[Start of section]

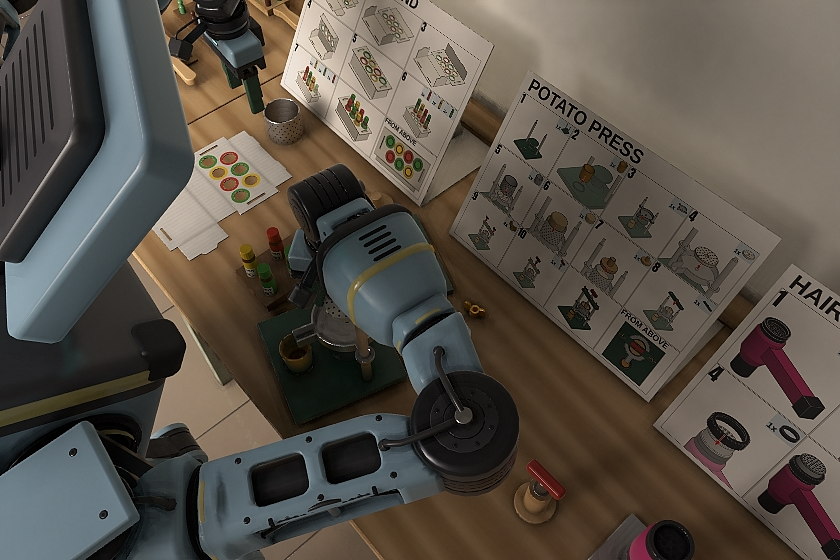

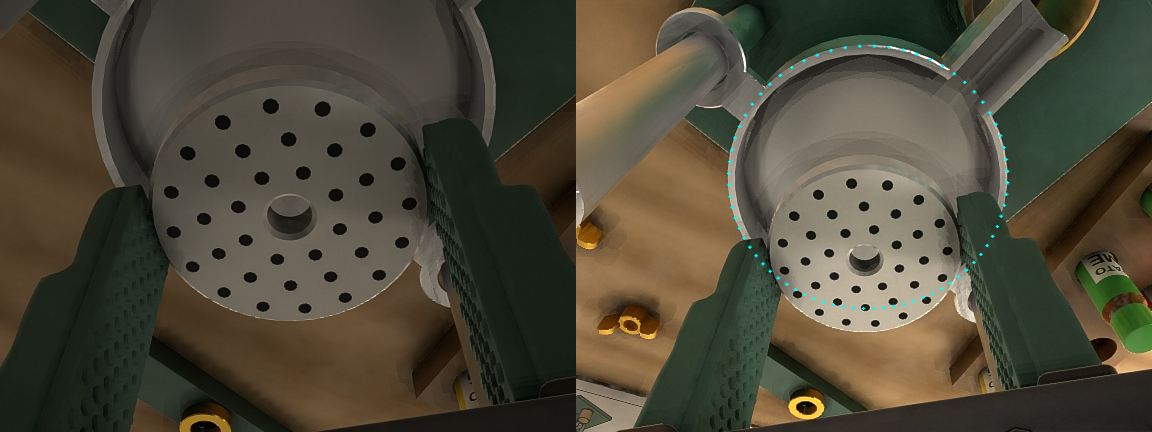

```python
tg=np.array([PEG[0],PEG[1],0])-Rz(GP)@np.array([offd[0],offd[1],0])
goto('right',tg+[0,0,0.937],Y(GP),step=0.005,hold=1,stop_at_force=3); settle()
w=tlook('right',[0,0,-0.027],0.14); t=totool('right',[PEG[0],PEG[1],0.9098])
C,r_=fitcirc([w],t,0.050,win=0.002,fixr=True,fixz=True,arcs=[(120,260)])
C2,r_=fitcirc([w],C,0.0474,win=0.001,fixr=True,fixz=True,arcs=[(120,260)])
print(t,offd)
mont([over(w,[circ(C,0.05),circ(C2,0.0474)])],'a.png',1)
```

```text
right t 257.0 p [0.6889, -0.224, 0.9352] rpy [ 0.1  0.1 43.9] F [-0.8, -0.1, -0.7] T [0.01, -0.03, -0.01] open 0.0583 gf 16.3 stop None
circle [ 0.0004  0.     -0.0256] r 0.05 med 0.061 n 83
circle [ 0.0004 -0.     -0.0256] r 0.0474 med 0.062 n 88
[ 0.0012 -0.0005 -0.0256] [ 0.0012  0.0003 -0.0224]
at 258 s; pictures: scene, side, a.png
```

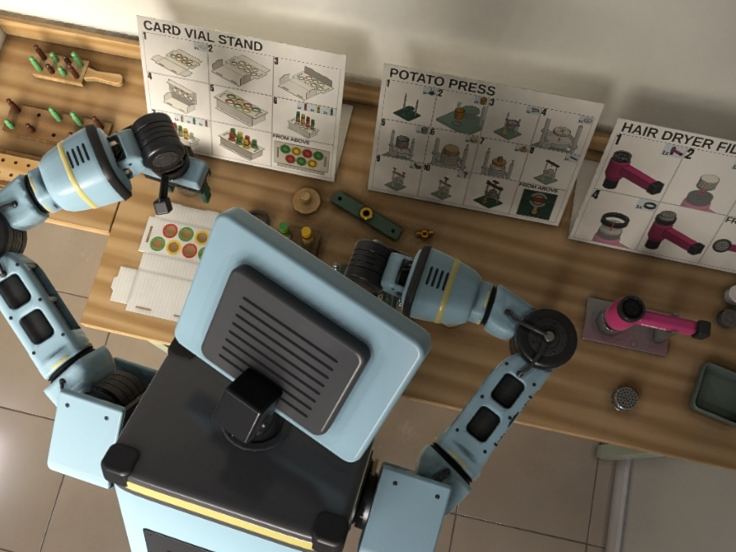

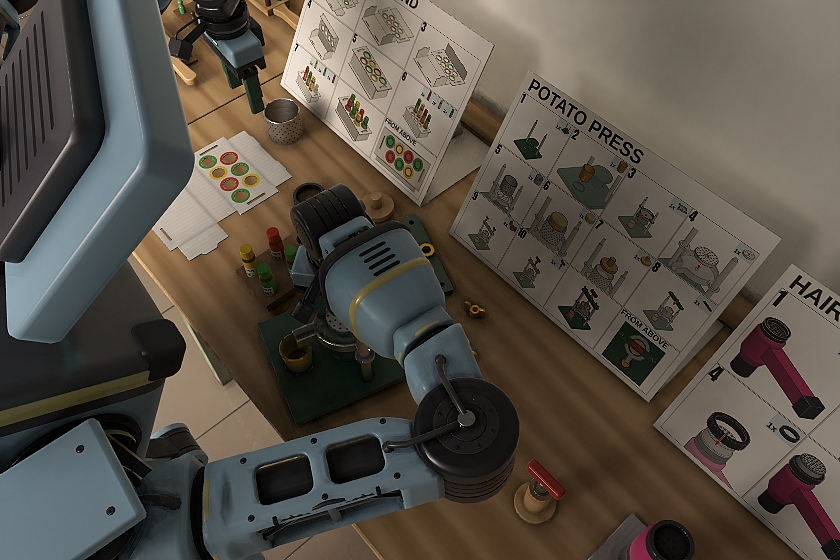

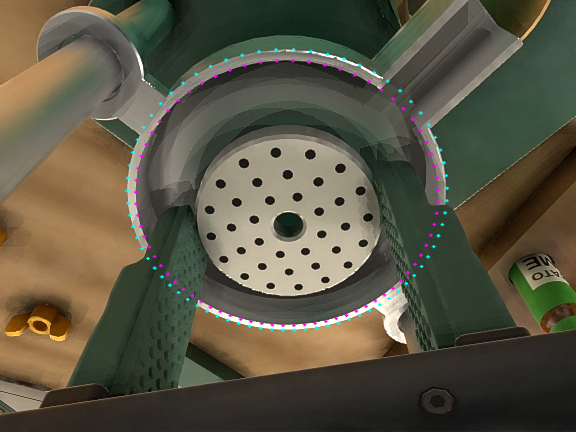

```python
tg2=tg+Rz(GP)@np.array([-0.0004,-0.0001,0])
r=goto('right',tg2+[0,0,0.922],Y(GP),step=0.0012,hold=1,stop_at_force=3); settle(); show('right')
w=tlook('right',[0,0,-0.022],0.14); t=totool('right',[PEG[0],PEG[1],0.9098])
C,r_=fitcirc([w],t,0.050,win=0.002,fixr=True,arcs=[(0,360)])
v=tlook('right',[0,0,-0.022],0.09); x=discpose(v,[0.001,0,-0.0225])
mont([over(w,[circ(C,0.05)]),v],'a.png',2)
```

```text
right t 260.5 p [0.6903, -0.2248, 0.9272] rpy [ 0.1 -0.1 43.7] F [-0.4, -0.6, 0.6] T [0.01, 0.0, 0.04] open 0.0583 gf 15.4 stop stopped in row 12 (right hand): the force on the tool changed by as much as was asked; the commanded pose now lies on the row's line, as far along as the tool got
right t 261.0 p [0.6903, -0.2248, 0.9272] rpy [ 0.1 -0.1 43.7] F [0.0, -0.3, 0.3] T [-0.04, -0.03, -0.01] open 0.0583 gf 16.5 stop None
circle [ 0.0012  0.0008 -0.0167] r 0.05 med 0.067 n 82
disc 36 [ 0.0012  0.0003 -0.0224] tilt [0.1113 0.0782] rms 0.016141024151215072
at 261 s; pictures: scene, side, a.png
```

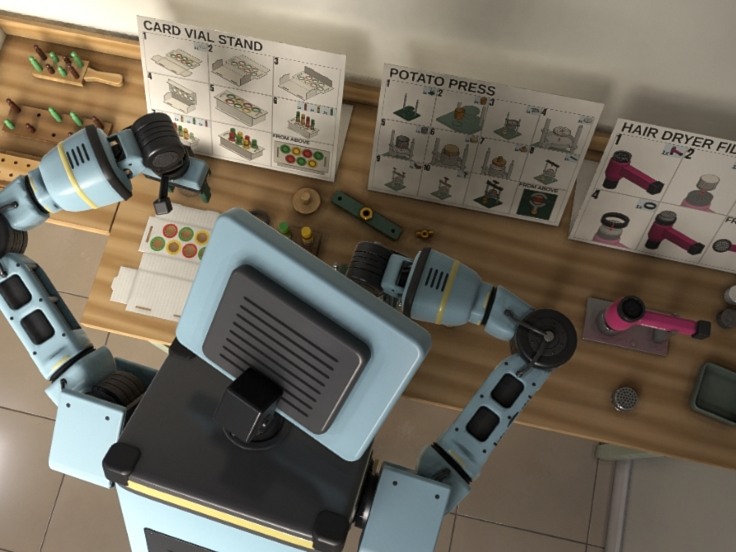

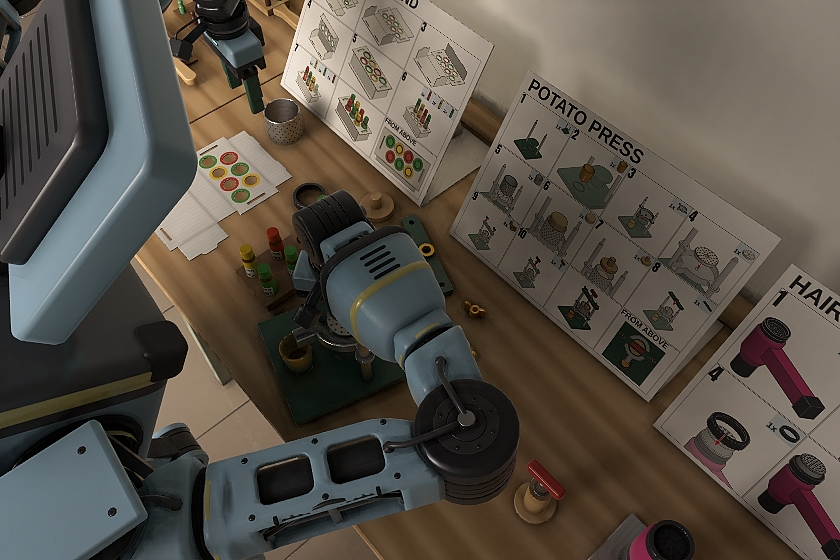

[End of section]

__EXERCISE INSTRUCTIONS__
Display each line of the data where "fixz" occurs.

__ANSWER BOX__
C,r_=fitcirc([w],t,0.050,win=0.002,fixr=True,fixz=True,arcs=[(120,260)])
C2,r_=fitcirc([w],C,0.0474,win=0.001,fixr=True,fixz=True,arcs=[(120,260)])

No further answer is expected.